She thought Mooney might have chuckled. “I’ll keep you posted as I can,” he said.
An organic farmer. A hitchhiker who fit the description of her attacker. Mackenzie debated thinking up an excuse to fly to New Hampshire, but when she got to her desk, Joe Delvecchio, her chief, a stocky, no-nonsense man in his early fifties, dumped a stack of files on her desk.
“What’s this?” she asked.
“You’re a Ph.D., Stewart. Go through the files and see what you make of them. Meeting at one.”
“ABD.”
“What?”
“All But Dissertation. I don’t have my Ph.D. I joined the service to get out of writing my dissertation—”

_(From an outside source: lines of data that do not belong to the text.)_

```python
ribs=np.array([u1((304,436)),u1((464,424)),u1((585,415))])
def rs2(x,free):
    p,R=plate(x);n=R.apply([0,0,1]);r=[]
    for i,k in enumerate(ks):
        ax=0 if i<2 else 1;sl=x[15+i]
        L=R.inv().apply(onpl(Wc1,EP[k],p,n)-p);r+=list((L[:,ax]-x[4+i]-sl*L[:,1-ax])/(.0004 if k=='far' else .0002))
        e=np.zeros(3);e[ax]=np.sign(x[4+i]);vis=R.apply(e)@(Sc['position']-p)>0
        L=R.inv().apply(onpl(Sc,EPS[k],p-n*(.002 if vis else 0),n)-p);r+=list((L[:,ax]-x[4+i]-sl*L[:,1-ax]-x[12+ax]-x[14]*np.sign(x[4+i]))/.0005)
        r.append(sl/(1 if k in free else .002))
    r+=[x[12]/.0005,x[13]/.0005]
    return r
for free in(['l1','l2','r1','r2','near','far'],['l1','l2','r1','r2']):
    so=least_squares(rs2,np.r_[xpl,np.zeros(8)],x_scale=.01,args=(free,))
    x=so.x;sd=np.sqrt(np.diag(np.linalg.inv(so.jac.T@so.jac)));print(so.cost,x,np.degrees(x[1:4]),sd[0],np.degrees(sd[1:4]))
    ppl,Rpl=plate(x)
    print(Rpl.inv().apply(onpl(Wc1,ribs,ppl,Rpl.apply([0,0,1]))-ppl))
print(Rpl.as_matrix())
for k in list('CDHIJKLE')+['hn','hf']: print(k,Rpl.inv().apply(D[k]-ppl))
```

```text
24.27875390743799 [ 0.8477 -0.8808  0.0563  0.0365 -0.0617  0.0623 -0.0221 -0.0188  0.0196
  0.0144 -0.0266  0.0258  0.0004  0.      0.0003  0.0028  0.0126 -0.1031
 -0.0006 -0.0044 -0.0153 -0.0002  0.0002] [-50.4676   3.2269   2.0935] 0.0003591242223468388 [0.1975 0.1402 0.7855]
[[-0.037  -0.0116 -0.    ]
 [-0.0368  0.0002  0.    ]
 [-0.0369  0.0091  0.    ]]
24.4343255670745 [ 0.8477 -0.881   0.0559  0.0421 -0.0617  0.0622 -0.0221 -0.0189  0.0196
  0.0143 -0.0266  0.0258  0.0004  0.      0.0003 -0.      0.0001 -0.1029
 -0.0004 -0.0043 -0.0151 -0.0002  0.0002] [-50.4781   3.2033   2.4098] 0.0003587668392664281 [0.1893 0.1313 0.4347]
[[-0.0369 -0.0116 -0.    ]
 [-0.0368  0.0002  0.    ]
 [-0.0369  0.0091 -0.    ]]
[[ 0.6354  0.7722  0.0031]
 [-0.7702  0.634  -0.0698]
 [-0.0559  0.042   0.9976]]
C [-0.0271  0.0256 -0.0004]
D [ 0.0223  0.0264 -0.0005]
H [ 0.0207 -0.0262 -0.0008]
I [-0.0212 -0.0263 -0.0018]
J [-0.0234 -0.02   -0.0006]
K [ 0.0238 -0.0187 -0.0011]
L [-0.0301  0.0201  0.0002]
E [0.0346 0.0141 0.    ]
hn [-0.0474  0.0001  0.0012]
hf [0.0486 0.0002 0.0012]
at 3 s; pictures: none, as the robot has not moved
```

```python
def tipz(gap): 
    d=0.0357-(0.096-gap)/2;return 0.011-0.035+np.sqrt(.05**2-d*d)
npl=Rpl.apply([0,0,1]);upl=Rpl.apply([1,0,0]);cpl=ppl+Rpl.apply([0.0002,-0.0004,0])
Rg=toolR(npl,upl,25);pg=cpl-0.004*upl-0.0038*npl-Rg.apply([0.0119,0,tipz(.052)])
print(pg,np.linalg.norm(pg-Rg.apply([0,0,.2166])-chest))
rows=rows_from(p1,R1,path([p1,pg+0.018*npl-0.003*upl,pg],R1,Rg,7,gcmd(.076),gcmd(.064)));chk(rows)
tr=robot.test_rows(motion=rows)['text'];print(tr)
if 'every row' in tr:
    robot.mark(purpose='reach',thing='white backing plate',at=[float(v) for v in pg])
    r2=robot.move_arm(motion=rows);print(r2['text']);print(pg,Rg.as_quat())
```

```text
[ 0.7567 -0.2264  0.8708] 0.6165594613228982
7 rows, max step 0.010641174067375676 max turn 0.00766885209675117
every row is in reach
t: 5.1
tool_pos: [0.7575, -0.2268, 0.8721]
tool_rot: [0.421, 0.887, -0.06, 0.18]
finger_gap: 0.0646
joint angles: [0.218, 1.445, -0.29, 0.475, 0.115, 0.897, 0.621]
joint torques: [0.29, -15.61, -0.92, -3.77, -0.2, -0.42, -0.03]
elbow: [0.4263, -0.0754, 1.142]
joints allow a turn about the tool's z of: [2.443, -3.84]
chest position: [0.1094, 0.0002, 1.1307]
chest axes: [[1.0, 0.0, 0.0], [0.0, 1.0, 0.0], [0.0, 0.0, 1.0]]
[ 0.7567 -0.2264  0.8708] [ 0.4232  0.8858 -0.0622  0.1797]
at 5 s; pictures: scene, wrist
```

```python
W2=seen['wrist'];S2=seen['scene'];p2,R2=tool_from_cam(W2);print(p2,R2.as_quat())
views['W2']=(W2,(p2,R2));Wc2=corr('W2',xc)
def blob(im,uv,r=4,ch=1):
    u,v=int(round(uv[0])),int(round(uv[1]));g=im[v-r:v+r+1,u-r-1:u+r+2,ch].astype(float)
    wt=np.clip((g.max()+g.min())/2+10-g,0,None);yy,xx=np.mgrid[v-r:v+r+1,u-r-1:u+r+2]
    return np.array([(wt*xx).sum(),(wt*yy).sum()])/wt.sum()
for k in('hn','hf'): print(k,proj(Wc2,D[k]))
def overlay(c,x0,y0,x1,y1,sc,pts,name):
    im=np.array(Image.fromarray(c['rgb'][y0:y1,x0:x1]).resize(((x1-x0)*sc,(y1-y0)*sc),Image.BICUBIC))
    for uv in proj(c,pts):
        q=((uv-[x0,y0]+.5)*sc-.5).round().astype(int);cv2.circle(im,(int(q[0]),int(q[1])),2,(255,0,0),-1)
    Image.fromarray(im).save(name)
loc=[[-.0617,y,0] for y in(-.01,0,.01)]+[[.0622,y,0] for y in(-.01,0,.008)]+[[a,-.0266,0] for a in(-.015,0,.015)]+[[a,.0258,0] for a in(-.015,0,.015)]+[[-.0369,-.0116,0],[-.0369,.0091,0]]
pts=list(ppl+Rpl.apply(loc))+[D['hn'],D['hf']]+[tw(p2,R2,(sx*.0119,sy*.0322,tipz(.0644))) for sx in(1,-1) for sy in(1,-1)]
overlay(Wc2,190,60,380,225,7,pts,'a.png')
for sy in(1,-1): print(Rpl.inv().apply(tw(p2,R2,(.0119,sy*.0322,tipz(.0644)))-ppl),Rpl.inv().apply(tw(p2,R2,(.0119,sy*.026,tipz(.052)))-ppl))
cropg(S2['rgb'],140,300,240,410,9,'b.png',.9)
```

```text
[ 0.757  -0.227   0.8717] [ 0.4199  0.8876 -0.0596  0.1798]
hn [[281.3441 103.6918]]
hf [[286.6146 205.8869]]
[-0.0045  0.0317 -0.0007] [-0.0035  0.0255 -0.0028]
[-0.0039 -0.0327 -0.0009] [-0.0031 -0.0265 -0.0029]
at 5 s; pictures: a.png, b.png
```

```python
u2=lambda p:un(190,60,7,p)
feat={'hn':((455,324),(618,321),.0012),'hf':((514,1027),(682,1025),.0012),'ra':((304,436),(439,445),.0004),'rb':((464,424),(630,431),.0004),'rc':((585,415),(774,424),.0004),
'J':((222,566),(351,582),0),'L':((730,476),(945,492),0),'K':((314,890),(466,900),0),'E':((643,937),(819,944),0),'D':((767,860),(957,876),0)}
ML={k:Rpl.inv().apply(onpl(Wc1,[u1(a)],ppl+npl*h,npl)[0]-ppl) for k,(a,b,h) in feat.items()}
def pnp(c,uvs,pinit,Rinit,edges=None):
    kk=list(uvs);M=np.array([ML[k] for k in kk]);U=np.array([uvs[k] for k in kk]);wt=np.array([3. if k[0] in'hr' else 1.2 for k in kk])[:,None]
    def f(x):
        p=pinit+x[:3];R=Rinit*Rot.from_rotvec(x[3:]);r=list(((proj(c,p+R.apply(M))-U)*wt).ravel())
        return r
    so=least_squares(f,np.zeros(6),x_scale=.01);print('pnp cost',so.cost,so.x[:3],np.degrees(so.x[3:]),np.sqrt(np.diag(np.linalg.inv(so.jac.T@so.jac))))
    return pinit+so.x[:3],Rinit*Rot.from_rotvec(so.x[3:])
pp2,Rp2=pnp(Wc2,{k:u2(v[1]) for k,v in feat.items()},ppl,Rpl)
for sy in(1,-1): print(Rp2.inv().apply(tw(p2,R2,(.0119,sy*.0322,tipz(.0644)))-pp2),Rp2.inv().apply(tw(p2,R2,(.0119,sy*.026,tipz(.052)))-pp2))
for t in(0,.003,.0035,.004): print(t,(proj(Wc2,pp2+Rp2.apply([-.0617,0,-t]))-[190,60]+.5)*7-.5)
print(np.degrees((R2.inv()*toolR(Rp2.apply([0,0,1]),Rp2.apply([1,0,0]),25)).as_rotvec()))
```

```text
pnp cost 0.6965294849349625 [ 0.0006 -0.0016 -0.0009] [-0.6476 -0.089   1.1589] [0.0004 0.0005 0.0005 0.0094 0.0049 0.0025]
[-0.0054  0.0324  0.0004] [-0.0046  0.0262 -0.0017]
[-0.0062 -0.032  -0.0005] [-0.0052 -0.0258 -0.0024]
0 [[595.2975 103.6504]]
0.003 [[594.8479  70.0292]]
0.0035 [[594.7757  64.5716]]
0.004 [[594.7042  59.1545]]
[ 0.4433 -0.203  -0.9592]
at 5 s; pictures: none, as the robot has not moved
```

His glare stopped her. “Meeting’s here. Happy reading.” He took two steps, stopped and turned back to her. “Next time you get a weird phone call, you call me. You don’t call Nate Winter.”
Ah. So that was it. “Got it, Chief.”
But he wasn’t finished. “And if you get an itch to go visit some old friend the FBI happens to want to talk to, don’t scratch it.”
“Harris Mayer isn’t a friend—”
“We work
with
the FBI in this office. We don’t work against them.”
Mackenzie started to speak, then decided to keep her mouth shut.
The chief softened slightly. “If I didn’t think you weren’t smart, I’d have given you more time to go through those files.”
“Thanks, Chief. I appreciate that. Did you hear about the organic farmer and the hitchhiker?”
“Is this like a knock-knock joke or something?”
She rocked back in her chair, wondering if he’d add another fifty files to her stack if she told him about her contact with the detective in New Hampshire. But she hadn’t done anything wrong, and neither had Mooney.
Delvecchio stared at her, apparently expecting an answer—or maybe a funny joke. She gave him the rundown of what Mooney had told her.
“Progress in the investigation,” he said. “That’s good news.”
“It’s gutsy for this guy to hinge his freedom on getting someone to pick him up hitchhiking.”
“Think that’s what he did?”
She considered the chief’s question and shook her head. “He had a plan B and a plan C. He’d have hijacked a car, or stolen one—and he probably had another knife squirreled away.” She paused, but Delvecchio didn’t comment. “Which doesn’t make him sound like a deranged hiker to me.”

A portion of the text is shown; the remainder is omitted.